Через два дня после этого посещения, Андрес, Маргарита и Луисито расположились на новом месте жительства.
Андрес предполагал уехать. Он вычитал в медицинской газете публикации о вакантных должностях сельских врачей, навел справки о том, что это за города и деревни, и написал секретарям местных управлений, прося более подробных сведений.
Маргарита и Луисито сошлись с дядьями и теткой; но Андрес держался в стороне от них и не питал ни малейшей симпатии к этим одиноким людям, застраховавшимся своими деньгами от всех превратностей судьбы; он с удовольствием испортил бы им жизнь. Чувство это было не из благородных, но он не мог бороться с ним.
Луисито, убедившись, что дяди и тетка балуют его, скоро перестал исполнять предписания Андреса, отказывался брать солнечные ванны, играть на улице и становился все требовательнее и капризнее.

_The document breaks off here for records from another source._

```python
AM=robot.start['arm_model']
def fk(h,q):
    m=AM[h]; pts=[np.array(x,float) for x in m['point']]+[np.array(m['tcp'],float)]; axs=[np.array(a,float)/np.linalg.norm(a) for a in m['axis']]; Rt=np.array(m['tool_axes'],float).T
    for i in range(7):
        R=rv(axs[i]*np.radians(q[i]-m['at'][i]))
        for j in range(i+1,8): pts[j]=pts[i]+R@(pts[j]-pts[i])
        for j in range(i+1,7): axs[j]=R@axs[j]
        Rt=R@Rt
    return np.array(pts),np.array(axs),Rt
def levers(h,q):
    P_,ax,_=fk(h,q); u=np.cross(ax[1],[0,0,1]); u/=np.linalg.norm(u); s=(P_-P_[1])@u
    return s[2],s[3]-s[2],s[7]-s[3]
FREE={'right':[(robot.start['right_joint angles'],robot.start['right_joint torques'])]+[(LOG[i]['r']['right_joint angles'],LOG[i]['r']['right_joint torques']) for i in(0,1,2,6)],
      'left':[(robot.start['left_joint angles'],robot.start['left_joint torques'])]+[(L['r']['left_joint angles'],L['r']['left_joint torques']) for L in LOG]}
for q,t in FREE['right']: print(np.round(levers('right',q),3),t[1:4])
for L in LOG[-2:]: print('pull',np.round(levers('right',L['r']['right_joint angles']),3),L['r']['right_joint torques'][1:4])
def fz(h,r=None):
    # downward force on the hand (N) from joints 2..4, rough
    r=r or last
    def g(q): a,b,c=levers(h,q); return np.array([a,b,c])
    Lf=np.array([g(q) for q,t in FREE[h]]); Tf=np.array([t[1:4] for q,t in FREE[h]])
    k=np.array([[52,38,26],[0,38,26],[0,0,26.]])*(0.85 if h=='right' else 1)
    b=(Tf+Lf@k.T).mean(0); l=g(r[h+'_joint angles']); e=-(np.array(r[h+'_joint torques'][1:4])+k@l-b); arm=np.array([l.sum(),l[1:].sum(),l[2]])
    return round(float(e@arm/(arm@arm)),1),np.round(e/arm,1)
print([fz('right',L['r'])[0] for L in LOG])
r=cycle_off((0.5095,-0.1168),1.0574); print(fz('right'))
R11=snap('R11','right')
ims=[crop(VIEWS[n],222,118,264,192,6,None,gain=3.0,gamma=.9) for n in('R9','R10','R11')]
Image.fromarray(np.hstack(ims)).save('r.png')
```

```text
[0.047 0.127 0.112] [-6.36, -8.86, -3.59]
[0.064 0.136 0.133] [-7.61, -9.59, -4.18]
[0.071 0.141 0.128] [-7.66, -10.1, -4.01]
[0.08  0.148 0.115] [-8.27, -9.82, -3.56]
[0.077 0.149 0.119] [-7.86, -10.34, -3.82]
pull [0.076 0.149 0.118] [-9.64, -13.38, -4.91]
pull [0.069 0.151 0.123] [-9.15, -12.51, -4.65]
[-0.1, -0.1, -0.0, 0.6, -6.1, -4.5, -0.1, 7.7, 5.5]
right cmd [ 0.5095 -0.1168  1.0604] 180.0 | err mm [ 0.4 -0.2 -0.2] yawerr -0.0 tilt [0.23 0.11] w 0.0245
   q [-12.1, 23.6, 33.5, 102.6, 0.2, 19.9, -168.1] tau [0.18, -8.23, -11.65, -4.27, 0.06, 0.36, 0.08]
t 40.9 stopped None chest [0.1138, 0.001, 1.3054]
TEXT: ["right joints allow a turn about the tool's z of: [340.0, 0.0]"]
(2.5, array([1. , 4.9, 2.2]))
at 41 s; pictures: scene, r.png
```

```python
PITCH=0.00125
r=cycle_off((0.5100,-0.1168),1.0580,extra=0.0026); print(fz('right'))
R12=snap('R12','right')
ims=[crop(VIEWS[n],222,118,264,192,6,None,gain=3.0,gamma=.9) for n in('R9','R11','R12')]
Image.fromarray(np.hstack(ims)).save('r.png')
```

Диктатура науки, которую желал ввести Андрес, не признавалась никем в доме. Много раз он говорил старой служанке, убиравшей комнату, чтобы она оставляла окна открытыми, для того, чтобы дать доступ воздуху и солнцу, но старуха не слушалась:
— Зачем вы постоянно затворяете окна? — спросил он однажды. — Я хочу, чтобы они оставались открытыми. Вы слышите?
Старуха плохо говорила по-кастильски и с трудом объяснила ему, что затворяет окна от солнца.
— А мне именно его и надо, — сказал Андрес. — Вы слышали что-нибудь о микробах?
— Нет, сеньор, не слыхала.
— А слыхали вы о том, что бывают вирусы… живые существа, которые носятся в воздухе и являются причиной болезней?
— Живые существа в воздухе? — Должно быть, мухи?
— Да, вроде мух, но это не мухи.
— Нет, таких не видала.
— Да, их не видно, но они все-таки есть. Эти существа живут в воздухе, в пыли, на мебели, и эти-то существа, которые очень вредны, умирают от света и солнца… Вы поняли?